Gridserve opens UK's first public electric truck charging hubs on motorways

Gridserve has opened the UK's first public charging hubs for electric HGVs at Extra Baldock and Moto Exeter. The sites form part of the Electric Freightway programme backed by £62.7 million in government funding. Five more locations follow later this year.

By Matt Lister 2 min read
Gridserve opens UK's first public electric truck charging hubs on motorways
Gridserve has opened the UK's first public charging hubs for electric HGVs at Extra Baldock and Moto Exeter. (Image: Gridserve)

Gridserve has opened the UK's first public charging hubs for electric trucks at Extra Baldock on the A1(M) and Moto Exeter on the M5.
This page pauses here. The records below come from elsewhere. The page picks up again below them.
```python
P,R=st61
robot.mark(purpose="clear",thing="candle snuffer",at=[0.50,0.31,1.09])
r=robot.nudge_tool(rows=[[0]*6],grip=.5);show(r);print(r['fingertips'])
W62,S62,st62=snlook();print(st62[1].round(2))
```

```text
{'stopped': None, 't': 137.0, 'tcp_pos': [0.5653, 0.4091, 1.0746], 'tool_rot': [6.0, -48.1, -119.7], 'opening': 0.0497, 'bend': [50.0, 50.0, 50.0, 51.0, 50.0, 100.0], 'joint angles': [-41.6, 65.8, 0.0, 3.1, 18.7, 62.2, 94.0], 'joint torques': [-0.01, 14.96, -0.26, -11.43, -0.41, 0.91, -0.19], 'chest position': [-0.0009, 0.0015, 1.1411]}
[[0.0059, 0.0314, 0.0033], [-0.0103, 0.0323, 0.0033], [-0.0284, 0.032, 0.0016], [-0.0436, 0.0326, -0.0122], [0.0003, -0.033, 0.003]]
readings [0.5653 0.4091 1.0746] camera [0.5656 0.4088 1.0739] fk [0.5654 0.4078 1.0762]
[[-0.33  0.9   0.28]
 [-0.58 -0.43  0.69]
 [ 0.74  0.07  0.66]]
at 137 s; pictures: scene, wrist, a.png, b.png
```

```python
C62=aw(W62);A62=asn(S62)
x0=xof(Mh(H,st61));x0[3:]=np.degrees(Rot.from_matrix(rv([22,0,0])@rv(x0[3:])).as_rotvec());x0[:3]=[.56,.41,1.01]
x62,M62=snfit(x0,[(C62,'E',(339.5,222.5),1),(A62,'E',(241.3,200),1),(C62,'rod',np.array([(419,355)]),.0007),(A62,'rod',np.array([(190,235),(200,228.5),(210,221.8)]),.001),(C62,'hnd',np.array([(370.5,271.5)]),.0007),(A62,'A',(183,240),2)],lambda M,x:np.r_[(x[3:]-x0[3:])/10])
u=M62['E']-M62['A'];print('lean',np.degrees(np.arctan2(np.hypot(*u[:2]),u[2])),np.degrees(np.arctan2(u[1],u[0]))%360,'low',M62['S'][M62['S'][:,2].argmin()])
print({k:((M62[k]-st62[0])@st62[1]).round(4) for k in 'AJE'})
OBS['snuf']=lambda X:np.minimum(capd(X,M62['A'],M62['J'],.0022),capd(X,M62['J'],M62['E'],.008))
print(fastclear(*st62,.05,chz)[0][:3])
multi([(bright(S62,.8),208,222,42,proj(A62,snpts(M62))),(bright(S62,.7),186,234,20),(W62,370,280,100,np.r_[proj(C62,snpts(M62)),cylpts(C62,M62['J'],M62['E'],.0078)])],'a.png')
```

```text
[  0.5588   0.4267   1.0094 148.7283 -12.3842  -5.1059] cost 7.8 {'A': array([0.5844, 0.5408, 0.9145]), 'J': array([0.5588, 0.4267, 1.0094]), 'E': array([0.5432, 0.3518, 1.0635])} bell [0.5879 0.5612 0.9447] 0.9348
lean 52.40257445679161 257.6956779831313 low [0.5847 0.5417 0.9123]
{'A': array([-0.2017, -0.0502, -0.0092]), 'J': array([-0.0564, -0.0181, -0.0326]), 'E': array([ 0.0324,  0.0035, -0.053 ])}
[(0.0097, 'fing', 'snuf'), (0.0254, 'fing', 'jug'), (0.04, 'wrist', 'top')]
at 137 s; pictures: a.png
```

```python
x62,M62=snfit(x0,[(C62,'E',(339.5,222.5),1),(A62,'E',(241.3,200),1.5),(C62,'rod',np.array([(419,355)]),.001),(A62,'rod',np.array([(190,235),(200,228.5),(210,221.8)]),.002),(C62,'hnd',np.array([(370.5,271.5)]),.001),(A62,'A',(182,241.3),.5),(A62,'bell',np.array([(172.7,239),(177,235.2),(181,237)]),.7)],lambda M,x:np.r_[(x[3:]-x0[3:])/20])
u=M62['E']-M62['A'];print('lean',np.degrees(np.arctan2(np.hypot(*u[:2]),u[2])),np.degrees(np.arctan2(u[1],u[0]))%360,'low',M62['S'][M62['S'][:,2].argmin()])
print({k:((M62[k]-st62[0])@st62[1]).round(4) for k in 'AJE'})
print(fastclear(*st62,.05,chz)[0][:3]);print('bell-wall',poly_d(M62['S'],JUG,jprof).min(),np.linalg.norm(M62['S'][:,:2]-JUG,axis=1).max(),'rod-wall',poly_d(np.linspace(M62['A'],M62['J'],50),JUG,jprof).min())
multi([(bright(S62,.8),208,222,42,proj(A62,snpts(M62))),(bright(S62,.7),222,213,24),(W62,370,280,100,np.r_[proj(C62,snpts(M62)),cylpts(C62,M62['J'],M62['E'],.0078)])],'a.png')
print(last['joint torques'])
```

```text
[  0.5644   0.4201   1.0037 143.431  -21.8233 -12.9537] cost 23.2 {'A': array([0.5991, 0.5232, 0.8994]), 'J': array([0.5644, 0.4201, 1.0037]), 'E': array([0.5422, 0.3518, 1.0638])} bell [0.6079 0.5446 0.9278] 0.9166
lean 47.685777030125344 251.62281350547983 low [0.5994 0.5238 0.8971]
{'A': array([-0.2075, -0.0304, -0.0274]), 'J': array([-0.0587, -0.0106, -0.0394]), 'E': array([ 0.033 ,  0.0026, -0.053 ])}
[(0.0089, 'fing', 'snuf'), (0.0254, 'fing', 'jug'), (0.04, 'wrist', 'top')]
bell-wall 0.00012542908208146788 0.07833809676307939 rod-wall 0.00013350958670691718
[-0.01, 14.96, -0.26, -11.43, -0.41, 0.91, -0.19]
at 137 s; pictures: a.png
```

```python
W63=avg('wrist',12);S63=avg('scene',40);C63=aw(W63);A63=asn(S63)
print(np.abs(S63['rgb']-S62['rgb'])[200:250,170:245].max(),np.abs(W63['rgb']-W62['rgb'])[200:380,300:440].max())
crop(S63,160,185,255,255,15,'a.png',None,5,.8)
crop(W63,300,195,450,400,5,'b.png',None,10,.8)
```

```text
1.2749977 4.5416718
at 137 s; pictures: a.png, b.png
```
The hubs are the first of seven due this year under the Electric Freightway, a programme working since late 2023 to get charging infrastructure and electric trucks deployed together rather than waiting for one to justify the other.

That wait has been the problem. As of mid-2025, the UK had just 5 public sites where an electric truck could charge; Germany had 50. Fleet operators won't order vehicles they can't refuel on longer routes, charging companies won't build sites without trucks to use them.

The Electric Freightway consortium - Royal Mail, Amazon, A.F. Blakemore, Maritime Transport and 21 others - exists to move both at once, with the hubs open to any operator rather than just consortium members.

"The Electric Freightway shows that zero emission freight is no longer a future ambition but a live, operational reality," said Gridserve CEO Daniel Kunkel. "We hope it can give fleet managers the same confidence that the Electric Highway has given electric car drivers."

Extra Baldock opens with six HGV bays, Moto Exeter with four. Both use drive-through layouts with raised screens and connectors for cab height, designed around haulier input on turning circles and dwell times. Tamworth, Thurrock, Leeds, Chester and Strensham North follow later this year.

To mark the opening, a DAF XF Electric - the 2026 International Truck of the Year - ran the 200 miles from Exeter to Baldock.

The programme is one of four under the Department for Transport's £200 million Zero Emission HGV and Infrastructure Demonstrator scheme. Electric Freightway's cut is £62.7 million in government money, topped up by consortium members to over £100 million, targeting 140 electric HGVs and 200 chargers by 2030.

HGVs account for 1% of UK road vehicles but 16% of transport emissions, and fewer than 1% of new registrations are currently zero-emission - a gap that needs to close quickly if the government's 2035 and 2040 phase-out dates for new diesel trucks are to mean anything.